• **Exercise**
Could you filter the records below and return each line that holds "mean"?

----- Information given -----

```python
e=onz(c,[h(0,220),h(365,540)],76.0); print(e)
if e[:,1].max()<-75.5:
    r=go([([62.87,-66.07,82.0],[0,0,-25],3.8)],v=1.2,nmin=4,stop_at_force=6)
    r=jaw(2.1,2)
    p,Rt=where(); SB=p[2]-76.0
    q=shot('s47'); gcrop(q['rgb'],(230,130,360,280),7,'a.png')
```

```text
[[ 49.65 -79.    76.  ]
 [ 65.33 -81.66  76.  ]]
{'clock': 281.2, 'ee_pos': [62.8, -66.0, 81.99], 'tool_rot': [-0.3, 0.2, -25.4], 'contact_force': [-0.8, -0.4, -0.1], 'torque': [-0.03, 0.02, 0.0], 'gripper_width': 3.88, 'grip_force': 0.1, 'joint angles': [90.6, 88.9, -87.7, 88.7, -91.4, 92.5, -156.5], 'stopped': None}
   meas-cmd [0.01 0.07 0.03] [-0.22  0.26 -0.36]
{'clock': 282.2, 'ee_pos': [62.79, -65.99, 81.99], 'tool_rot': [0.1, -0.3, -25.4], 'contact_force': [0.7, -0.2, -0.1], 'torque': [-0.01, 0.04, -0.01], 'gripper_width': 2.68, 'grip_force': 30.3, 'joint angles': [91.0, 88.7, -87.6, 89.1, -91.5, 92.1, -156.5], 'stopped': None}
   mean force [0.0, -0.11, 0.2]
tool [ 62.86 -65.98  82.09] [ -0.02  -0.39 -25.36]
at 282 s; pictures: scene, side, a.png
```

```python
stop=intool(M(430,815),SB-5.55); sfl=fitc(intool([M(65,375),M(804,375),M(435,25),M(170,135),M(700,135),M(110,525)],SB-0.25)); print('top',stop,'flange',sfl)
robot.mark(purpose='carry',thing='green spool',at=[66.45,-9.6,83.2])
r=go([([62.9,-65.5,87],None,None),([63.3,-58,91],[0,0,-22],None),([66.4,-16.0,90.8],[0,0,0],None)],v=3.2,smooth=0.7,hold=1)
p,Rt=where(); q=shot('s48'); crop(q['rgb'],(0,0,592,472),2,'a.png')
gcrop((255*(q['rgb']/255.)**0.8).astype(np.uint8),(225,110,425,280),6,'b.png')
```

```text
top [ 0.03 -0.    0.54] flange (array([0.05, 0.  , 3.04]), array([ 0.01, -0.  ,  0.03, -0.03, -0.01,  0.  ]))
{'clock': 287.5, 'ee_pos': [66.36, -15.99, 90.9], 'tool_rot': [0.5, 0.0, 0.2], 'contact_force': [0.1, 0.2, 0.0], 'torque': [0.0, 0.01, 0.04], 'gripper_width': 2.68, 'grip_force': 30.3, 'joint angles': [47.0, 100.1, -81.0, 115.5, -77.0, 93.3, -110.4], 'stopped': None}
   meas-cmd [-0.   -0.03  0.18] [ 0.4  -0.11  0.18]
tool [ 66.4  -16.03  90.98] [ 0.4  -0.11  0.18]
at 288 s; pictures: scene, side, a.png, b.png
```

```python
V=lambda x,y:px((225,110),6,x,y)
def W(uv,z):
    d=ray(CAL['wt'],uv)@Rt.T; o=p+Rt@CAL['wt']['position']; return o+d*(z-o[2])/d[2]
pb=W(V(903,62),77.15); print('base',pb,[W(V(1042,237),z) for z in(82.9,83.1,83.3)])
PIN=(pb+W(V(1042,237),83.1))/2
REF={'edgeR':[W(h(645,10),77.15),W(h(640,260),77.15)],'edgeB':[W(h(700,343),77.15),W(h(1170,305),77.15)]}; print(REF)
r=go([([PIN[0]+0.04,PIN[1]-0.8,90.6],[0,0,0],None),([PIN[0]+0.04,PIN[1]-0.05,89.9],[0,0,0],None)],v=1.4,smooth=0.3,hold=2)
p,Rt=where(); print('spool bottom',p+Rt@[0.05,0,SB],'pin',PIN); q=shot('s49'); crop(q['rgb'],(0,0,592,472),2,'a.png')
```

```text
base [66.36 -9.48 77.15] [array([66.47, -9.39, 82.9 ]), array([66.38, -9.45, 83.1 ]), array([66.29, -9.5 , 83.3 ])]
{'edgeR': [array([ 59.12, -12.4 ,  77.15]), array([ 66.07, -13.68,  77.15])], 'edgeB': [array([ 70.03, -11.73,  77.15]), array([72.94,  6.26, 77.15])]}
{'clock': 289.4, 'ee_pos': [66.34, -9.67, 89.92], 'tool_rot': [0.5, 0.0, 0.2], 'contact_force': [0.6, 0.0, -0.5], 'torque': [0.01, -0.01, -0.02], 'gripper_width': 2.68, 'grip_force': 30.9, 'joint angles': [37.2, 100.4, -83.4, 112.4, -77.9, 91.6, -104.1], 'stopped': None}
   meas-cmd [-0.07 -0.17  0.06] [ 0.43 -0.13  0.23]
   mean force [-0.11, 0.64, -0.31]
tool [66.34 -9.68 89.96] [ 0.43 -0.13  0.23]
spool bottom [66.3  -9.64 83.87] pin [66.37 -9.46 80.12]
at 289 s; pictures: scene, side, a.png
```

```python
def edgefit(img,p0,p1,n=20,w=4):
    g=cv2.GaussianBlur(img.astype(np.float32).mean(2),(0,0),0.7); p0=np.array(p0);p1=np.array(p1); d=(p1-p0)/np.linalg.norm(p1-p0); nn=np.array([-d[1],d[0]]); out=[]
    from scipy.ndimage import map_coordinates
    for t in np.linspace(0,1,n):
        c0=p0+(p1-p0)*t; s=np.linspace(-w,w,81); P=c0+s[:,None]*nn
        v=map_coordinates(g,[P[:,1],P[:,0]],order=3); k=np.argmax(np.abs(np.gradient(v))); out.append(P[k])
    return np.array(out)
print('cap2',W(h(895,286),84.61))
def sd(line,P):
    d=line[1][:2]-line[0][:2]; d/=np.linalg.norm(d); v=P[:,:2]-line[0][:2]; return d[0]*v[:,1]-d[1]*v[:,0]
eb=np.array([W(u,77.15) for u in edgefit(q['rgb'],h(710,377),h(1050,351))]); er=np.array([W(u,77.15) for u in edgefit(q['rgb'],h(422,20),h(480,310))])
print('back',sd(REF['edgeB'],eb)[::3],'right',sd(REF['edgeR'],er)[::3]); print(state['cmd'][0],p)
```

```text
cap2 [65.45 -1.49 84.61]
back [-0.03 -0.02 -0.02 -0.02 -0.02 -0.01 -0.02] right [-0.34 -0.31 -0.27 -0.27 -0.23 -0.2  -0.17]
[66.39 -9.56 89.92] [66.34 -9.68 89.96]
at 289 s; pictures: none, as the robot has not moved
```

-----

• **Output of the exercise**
   mean force [0.0, -0.11, 0.2]
   mean force [-0.11, 0.64, -0.31]
    g=cv2.GaussianBlur(img.astype(np.float32).mean(2),(0,0),0.7); p0=np.array(p0);p1=np.array(p1); d=(p1-p0)/np.linalg.norm(p1-p0); nn=np.array([-d[1],d[0]]); out=[]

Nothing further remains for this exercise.